Dawg's Blawg: "A simmering 66-year-old injustice against an Indian Nation known as the Lubicon Lake Nation is being perpetuated in Canada, with the active connivance of Paul Martin. In fact, it is nothing less than a mini-genocide, but, done over time, genocide seems somehow less...like genocide. Nevertheless, here's the definition of the term: 'A systematic attempt to annihilate a racial group or nation. The word was first used in 1944.' Read on, and judge for yourselves.
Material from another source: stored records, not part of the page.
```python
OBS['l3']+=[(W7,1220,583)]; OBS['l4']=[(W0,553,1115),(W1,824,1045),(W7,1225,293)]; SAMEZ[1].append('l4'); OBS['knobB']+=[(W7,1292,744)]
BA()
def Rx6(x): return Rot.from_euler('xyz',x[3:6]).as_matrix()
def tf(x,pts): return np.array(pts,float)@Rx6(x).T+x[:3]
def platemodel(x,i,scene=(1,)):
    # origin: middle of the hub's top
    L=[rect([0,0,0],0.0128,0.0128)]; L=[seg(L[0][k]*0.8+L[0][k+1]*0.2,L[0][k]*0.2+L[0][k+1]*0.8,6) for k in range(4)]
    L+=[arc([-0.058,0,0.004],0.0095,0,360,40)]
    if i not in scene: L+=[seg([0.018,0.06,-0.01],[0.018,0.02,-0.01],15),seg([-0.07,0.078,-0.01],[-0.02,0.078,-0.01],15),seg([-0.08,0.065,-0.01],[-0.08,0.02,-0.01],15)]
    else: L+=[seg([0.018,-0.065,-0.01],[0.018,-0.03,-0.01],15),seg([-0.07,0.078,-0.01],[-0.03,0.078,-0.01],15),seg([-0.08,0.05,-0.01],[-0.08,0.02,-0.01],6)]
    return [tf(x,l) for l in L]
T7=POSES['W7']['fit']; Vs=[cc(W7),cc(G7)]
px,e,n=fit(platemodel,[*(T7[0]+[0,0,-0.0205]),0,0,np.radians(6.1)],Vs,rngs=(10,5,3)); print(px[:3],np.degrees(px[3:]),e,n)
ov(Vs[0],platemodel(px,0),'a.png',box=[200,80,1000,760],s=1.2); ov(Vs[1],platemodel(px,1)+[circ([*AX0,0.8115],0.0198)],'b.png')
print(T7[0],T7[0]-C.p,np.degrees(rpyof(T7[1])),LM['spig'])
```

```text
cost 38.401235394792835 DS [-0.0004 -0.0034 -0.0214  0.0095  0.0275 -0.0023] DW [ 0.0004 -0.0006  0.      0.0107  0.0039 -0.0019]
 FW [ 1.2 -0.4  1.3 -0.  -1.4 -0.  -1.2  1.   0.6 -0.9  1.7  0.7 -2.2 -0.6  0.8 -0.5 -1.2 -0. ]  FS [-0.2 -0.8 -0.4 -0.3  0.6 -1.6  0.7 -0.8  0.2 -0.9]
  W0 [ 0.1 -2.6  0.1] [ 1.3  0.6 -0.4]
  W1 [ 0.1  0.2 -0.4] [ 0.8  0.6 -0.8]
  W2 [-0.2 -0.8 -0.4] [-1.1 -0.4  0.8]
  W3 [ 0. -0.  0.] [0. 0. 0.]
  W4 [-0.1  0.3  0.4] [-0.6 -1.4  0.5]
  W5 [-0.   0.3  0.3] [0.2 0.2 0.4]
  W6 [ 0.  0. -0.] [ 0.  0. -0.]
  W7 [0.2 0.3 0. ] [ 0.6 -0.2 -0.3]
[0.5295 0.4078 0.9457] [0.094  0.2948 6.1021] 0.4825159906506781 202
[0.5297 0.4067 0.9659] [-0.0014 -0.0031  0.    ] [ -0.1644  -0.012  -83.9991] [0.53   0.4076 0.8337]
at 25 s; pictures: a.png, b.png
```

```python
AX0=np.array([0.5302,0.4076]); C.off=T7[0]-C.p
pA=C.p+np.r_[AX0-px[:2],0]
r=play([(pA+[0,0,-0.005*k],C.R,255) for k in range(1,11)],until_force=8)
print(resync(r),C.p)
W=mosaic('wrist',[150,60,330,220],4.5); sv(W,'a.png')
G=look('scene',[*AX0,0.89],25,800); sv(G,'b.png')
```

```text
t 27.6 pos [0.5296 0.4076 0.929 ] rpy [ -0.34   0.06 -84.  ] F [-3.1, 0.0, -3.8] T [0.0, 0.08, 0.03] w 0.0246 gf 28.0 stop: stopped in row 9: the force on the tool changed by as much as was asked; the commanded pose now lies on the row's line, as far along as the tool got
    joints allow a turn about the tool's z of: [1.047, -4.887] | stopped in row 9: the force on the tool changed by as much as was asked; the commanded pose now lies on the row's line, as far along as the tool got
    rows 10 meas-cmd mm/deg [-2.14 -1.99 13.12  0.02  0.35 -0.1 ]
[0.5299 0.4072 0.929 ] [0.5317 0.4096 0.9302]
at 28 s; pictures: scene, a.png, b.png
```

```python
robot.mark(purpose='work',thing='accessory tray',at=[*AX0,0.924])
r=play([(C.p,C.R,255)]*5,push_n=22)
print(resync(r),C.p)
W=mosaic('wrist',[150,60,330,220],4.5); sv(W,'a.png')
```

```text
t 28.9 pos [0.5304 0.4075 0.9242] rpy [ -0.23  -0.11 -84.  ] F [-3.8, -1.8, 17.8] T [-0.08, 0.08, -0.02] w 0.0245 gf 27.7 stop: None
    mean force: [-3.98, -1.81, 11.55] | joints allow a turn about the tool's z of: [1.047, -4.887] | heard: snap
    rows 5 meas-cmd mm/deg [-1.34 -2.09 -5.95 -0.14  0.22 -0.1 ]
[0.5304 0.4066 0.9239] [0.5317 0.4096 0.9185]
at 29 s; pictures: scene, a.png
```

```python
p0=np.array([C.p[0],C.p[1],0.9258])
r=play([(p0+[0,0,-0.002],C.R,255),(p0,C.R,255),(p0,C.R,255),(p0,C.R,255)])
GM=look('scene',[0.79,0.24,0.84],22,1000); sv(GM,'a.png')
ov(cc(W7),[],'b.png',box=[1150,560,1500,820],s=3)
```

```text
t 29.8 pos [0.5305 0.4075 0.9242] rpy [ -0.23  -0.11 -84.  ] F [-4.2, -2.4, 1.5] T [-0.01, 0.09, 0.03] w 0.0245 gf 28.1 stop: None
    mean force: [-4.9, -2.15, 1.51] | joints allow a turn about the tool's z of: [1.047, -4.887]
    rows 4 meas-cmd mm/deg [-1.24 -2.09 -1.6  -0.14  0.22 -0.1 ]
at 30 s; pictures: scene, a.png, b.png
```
Throughout the unfortunate history of the Lubicon, the outlines of classic colonial administration unmistakably emerge. Native people in Canada do not even have the right to determine who is, or is not, 'Indian': that is a (white) government responsibility, under the Indian Act. The construct 'Indian' is imposed by lawmakers and courts; and 'culture' in Supreme Court of Canada decisions such as R. v van der Peet appears to be frozen and reified in pre-contact timelessness, with 'central' and 'non-central' elements to be decided by the Canadian judiciary, an anthropologically-illiterate position as some lawyers, at least, have grasped. As Calgary law professor Nigel Bankes put it, for example, 'aboriginal peoples of Canada have rights so long as they remain in a fossilized or primitive state, but their rights are progressively diminished to the extent that they avail themselves to the benefits and burdens of the twentieth century.'"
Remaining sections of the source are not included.